Islamic Jihad identified the pair as its members, Bassam al-Ajla and Mohammed Dahir.

The Israel military said it had hit a "terrorist cell that was preparing to fire rockets."

An earlier raid killed a man in his 60s and his daughter in the Jabaliya refugee camp in the northern Gaza Strip, medics said.

Several hours before that, a teenager was killed nearby, in what the Palestinians claimed was a drone strike.

But the Israeli military said it had not been operating in the area at the time.

As militants kept up a steady stream of rocket fire on towns and cities in southern Israel, Prime Minister Benjamin Netanyahu warned that the army could expand its operations if rocket fire continued.

"The Israeli army is prepared to expand its activities, and will continue its activities as long as necessary," he told MPs from his rightwing Likud party, hailing the Jewish state's "crushing offensive abilities."

During the day, Israeli warplanes carried out at least 10 strikes across the territory, targeting a weapons storage facility and rocket-launching sites, and killing two militants and two civilians.

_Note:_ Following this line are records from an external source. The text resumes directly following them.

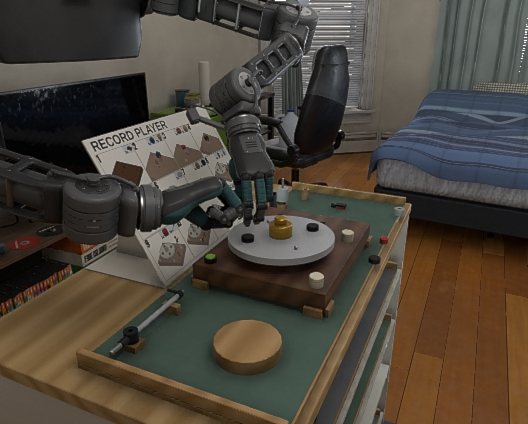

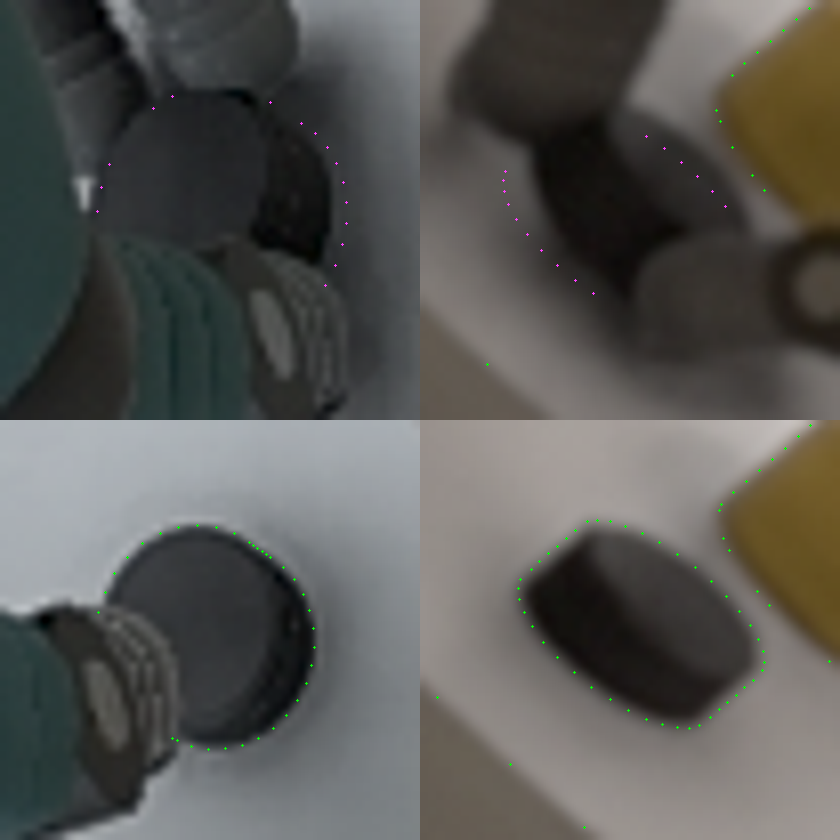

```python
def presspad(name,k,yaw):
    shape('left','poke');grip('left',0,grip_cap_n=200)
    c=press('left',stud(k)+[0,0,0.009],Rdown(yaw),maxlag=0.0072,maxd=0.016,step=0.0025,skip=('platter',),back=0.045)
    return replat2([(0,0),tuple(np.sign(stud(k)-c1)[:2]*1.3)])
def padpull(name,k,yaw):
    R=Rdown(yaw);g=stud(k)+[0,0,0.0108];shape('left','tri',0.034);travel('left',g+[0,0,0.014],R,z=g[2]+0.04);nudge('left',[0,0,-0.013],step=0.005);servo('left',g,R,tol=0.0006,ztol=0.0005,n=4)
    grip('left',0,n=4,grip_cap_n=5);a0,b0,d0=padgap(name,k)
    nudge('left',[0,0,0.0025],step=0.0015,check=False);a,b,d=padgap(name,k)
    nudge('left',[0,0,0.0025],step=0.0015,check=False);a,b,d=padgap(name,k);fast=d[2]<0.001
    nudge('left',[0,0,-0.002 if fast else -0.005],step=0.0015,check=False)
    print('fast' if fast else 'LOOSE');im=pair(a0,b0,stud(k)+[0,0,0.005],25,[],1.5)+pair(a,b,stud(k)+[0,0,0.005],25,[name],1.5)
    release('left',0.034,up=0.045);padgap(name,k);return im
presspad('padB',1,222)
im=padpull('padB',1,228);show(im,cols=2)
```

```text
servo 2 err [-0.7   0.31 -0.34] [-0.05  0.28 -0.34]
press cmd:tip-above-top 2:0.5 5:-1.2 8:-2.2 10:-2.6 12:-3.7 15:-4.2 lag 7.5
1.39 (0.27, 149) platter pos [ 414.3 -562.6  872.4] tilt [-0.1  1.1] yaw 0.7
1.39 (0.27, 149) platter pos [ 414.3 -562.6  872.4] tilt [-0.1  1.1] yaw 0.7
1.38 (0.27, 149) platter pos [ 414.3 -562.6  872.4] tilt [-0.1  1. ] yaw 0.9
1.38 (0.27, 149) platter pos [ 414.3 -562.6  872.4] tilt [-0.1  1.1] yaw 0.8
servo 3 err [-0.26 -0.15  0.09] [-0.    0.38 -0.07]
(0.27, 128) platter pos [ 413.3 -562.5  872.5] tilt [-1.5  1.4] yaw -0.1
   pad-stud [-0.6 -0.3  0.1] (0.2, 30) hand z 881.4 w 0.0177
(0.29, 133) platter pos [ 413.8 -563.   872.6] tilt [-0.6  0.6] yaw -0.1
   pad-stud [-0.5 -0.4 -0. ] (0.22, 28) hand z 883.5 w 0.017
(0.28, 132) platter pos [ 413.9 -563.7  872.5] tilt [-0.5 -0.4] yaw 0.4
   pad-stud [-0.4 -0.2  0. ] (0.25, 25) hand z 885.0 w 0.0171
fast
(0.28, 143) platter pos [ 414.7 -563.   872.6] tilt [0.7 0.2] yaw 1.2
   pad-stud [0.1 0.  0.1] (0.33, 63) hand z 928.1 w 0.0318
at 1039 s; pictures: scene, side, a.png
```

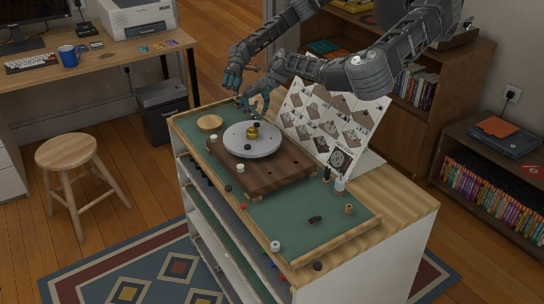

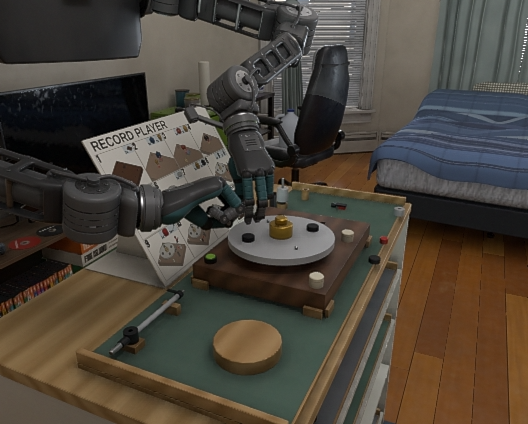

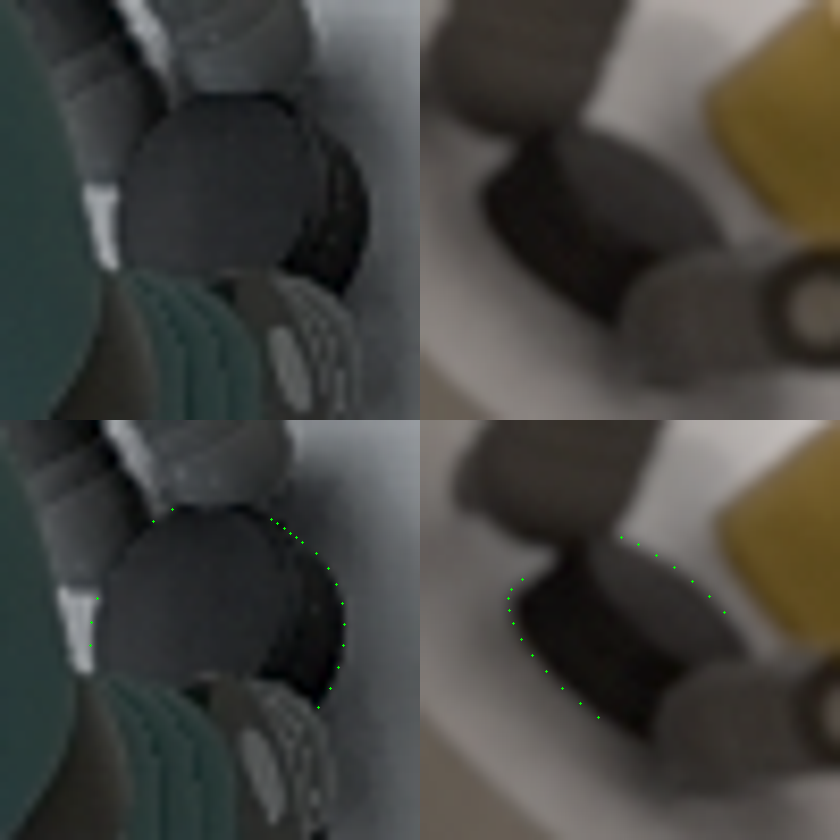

Both militants, who belonged to Islamic Jihad's armed wing, the Al-Quds Brigade, were killed in strikes around the southern city of Khan Yunis.

And shortly afterwards, a blast killed a 15-year-old boy and wounded six others in what Abu Selmiya said was an Israeli drone strike.

But a military spokesman denied the air force had carried out any attacks in the area at the time, and an AFP correspondent at the scene confirmed there was no sign of an air strike.

The latest attack in Jabaliya killed two civilians, Mohammed Mustafa al-Hasumi, 65, and his 35-year-old daughter Faiza.

In a statement, the Israeli military said the strike targeted "a terrorist squad" who had just launched a rocket towards Israel.

While it acknowledged the strike may have caused "the apparent injury of uninvolved persons," it said the incident was "a blatant example of how terror organisations use human shields to carry out terror attacks."

Monday's bloodshed raised to 25 the number of Palestinians killed in a weekend of tit-for-tat violence that began on Friday afternoon. Another 83 people have been wounded, medics said.

Of that number, 19 were militants -- 12 from Islamic Jihad, and five from the Popular Resistance Committees -- and six were civilians, among them two minors.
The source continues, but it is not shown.